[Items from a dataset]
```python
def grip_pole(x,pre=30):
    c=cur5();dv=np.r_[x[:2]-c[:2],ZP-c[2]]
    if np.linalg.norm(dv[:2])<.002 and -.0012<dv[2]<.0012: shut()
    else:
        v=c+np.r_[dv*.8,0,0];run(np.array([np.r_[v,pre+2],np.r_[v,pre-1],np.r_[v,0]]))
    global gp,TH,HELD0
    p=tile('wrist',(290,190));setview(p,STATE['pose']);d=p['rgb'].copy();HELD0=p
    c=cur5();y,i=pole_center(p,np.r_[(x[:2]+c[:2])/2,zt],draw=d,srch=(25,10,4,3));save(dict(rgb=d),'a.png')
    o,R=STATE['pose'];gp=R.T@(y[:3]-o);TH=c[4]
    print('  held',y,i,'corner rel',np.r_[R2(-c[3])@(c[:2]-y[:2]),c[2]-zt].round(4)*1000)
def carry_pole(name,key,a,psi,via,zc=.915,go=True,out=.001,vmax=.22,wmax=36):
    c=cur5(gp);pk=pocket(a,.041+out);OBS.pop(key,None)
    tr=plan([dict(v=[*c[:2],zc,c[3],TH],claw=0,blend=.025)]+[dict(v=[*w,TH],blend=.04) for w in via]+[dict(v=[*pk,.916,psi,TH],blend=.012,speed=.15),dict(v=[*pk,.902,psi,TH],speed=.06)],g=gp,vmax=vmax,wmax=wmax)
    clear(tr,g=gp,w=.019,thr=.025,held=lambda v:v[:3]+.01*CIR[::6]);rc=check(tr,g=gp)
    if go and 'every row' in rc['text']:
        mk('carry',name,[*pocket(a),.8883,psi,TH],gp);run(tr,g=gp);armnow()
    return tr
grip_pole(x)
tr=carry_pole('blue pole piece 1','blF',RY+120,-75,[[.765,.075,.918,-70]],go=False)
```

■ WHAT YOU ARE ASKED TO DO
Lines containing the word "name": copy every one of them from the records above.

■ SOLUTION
def carry_pole(name,key,a,psi,via,zc=.915,go=True,out=.001,vmax=.22,wmax=36):
        mk('carry',name,[*pocket(a),.8883,psi,TH],gp);run(tr,g=gp);armnow()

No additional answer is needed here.